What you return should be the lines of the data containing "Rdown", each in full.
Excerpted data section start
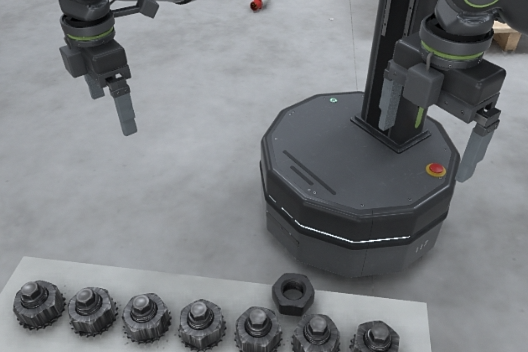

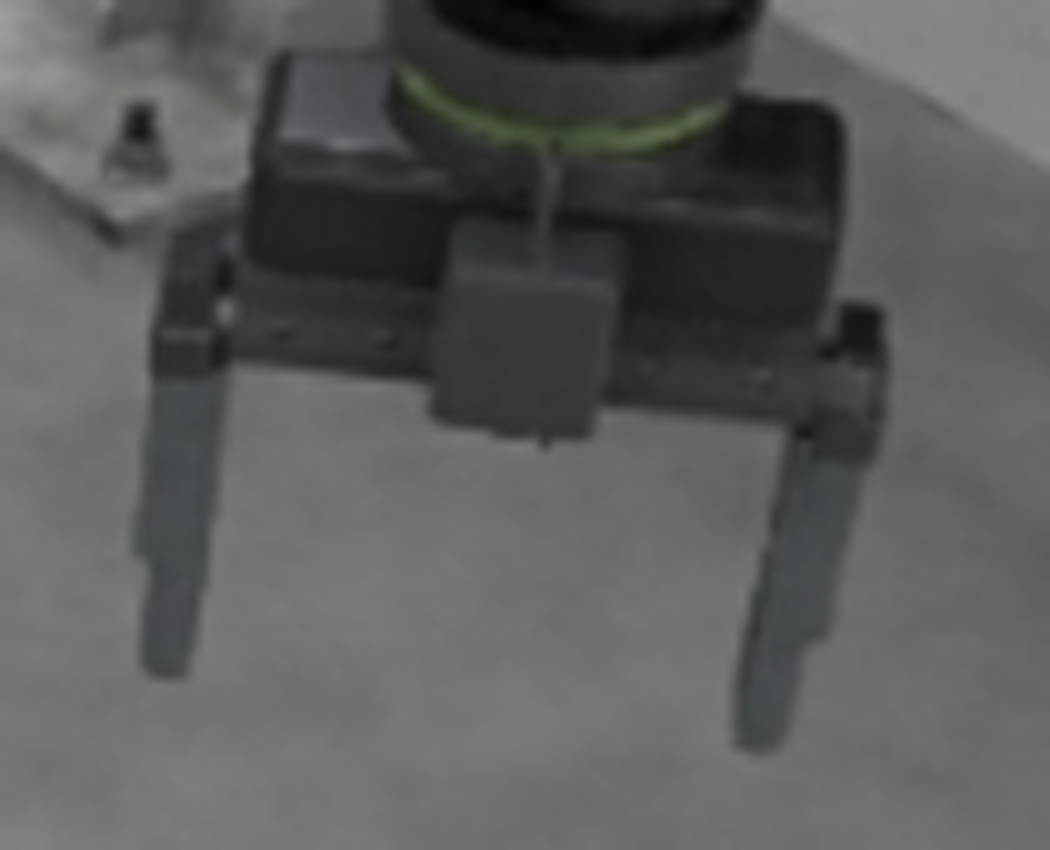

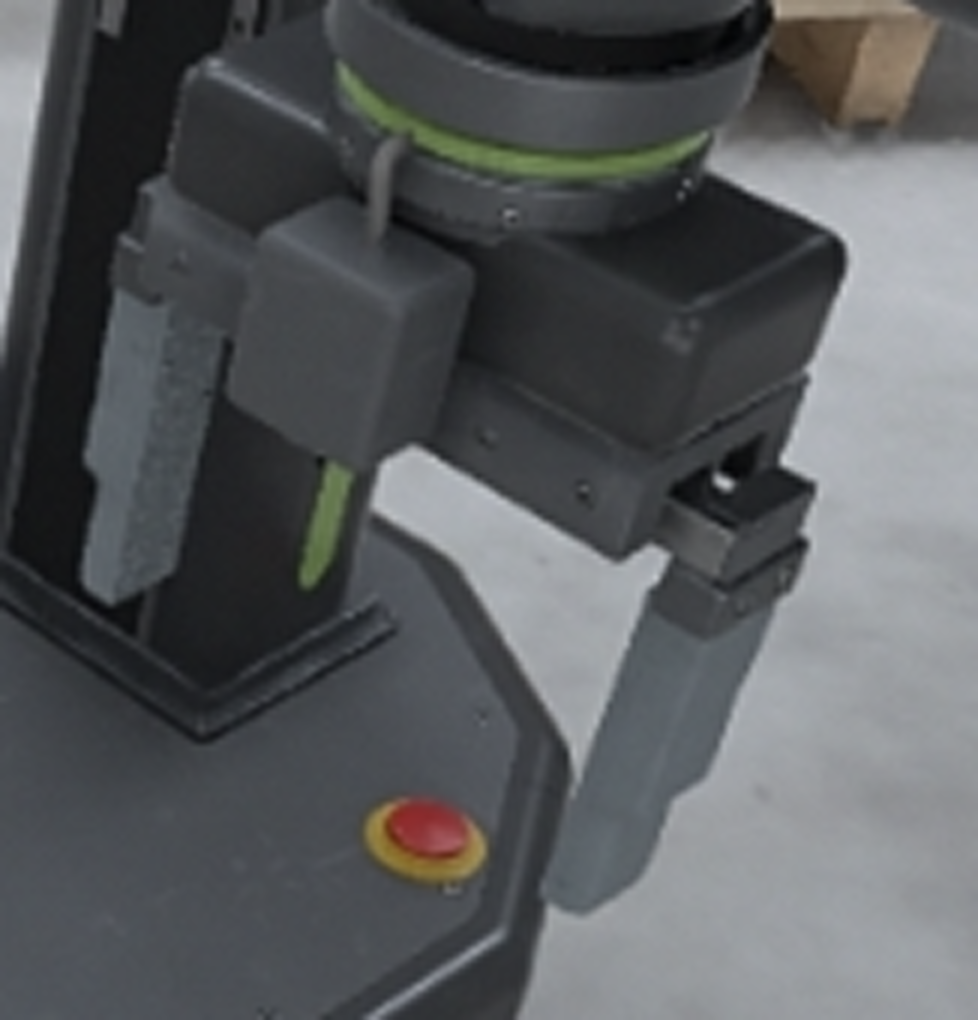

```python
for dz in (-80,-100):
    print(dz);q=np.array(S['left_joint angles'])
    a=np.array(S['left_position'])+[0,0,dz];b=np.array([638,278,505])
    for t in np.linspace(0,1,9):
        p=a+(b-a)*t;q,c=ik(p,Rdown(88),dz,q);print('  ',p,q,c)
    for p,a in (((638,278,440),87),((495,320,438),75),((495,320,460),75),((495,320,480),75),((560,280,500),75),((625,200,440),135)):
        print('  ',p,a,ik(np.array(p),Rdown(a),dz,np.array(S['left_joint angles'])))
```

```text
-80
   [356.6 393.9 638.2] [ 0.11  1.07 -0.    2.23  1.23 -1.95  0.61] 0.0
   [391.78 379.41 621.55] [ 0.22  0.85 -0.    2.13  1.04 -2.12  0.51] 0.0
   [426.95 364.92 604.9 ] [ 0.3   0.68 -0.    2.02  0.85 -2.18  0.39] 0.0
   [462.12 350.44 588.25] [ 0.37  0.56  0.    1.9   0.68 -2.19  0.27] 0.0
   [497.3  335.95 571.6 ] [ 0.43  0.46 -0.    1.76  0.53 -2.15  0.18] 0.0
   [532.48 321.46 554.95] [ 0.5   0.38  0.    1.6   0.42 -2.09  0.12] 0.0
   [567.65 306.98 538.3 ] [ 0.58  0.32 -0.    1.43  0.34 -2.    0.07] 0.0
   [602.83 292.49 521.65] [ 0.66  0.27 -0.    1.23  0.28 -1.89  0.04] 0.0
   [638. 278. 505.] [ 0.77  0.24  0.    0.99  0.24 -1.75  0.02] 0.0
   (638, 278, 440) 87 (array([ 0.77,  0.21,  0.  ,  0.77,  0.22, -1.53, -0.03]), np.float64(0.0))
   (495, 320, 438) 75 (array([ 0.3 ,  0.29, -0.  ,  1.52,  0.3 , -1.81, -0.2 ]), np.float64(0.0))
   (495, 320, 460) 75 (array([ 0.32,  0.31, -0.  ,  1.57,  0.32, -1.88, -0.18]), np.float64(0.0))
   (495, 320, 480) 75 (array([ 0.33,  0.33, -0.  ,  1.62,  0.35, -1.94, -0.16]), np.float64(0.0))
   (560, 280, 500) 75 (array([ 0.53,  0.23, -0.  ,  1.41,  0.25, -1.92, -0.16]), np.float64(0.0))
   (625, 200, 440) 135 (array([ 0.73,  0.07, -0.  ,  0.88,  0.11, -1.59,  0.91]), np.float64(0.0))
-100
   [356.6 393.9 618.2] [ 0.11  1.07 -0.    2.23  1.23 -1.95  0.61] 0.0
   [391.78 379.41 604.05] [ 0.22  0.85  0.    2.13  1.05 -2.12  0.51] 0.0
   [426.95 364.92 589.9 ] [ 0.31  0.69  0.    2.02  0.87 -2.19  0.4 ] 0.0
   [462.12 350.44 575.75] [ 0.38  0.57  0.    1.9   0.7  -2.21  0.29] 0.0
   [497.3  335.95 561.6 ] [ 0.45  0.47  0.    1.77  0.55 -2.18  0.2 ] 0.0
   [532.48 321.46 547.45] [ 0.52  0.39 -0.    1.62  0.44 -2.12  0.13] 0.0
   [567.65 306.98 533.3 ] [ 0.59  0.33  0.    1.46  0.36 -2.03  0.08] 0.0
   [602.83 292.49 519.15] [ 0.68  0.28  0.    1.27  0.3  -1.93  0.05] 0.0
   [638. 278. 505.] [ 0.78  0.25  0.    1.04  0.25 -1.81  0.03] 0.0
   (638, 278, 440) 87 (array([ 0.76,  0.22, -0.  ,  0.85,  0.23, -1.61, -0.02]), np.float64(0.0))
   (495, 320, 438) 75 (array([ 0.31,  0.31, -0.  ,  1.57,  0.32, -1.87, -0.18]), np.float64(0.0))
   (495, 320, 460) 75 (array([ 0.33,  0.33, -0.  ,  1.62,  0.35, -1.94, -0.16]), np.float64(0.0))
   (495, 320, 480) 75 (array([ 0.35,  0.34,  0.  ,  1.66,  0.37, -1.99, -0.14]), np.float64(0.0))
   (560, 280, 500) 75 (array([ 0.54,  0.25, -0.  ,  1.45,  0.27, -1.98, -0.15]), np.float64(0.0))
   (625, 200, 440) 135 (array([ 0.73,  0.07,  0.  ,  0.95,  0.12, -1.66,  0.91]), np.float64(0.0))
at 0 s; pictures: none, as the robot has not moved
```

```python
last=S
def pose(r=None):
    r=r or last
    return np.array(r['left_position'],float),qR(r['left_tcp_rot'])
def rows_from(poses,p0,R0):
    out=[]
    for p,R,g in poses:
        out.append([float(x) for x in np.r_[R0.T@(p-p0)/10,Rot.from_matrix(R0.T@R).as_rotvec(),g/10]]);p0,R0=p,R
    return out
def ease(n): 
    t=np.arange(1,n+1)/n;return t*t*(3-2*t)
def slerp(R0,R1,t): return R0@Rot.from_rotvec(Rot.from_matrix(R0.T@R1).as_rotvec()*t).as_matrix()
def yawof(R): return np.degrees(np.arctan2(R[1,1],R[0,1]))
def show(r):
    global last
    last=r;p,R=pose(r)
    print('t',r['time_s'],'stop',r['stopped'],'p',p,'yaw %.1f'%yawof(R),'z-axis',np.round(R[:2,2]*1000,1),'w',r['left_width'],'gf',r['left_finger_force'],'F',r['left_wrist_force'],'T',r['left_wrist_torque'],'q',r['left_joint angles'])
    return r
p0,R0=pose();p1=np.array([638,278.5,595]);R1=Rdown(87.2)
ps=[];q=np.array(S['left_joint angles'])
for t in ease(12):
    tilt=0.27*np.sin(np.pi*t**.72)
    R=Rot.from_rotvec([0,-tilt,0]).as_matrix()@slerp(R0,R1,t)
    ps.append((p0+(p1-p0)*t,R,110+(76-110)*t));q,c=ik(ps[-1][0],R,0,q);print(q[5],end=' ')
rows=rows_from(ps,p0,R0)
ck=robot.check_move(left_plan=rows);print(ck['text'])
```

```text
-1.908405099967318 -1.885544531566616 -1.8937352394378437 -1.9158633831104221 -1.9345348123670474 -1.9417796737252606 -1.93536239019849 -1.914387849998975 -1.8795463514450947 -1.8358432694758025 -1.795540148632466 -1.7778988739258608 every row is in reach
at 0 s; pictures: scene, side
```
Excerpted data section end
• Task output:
        p=a+(b-a)*t;q,c=ik(p,Rdown(88),dz,q);print('  ',p,q,c)
        print('  ',p,a,ik(np.array(p),Rdown(a),dz,np.array(S['left_joint angles'])))
p0,R0=pose();p1=np.array([638,278.5,595]);R1=Rdown(87.2)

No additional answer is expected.